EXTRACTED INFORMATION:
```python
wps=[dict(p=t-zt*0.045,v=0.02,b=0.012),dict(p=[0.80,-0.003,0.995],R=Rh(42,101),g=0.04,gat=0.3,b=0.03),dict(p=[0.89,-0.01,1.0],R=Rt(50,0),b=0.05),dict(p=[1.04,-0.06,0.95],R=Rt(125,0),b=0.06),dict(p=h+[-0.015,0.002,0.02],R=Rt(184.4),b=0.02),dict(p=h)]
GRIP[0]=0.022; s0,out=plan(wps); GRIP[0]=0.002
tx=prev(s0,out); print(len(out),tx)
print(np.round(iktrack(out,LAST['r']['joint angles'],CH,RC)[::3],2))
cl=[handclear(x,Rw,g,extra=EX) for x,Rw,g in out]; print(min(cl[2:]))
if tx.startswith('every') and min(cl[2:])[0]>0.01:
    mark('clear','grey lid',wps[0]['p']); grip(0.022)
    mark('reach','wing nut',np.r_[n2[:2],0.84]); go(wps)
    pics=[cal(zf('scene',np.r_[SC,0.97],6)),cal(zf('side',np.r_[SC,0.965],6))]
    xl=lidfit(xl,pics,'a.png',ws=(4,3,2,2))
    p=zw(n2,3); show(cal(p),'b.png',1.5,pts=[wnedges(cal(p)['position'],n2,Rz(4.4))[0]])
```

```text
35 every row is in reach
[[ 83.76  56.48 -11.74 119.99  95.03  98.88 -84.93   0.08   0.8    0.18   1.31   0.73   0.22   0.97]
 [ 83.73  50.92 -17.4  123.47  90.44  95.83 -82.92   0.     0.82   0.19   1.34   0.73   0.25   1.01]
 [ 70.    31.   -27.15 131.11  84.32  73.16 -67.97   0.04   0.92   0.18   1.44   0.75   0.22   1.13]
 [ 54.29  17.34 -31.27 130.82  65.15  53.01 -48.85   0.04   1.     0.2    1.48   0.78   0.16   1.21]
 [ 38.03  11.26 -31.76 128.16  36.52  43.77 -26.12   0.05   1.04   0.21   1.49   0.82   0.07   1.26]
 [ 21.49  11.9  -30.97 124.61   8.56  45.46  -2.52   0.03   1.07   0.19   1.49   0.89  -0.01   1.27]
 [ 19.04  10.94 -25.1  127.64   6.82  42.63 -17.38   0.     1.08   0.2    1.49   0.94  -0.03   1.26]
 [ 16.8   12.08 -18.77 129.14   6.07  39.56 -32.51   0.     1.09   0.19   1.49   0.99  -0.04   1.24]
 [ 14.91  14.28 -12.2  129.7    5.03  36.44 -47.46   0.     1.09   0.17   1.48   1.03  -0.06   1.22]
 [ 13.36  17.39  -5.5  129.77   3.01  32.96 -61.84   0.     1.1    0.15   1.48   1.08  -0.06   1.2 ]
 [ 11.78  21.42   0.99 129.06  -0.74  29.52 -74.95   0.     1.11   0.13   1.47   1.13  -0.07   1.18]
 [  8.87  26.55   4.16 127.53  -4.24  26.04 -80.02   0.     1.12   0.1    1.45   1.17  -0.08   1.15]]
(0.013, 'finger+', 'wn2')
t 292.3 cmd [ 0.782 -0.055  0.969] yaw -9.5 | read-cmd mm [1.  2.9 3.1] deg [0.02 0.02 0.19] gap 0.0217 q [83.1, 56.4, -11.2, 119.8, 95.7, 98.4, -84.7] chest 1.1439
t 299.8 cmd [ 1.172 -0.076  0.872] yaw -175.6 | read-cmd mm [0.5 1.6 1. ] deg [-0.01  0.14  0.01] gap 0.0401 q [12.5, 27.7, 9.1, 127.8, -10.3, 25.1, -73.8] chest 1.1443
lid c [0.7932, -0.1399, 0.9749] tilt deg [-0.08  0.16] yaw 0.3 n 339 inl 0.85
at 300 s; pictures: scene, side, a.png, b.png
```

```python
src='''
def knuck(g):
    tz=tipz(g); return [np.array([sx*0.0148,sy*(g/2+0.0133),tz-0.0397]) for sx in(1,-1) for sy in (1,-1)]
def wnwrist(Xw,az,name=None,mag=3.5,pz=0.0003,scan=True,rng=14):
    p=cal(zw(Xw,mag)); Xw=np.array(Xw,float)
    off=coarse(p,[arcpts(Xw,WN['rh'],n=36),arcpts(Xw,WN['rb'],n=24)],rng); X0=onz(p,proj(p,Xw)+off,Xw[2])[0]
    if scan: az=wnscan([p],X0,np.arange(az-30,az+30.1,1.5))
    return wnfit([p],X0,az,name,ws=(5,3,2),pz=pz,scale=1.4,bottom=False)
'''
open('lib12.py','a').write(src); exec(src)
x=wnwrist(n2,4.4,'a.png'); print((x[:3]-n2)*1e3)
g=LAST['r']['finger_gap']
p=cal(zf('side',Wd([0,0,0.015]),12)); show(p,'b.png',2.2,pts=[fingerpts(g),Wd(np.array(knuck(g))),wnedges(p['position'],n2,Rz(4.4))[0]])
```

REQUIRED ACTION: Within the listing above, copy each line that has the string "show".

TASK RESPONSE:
    p=zw(n2,3); show(cal(p),'b.png',1.5,pts=[wnedges(cal(p)['position'],n2,Rz(4.4))[0]])
p=cal(zf('side',Wd([0,0,0.015]),12)); show(p,'b.png',2.2,pts=[fingerpts(g),Wd(np.array(knuck(g))),wnedges(p['position'],n2,Rz(4.4))[0]])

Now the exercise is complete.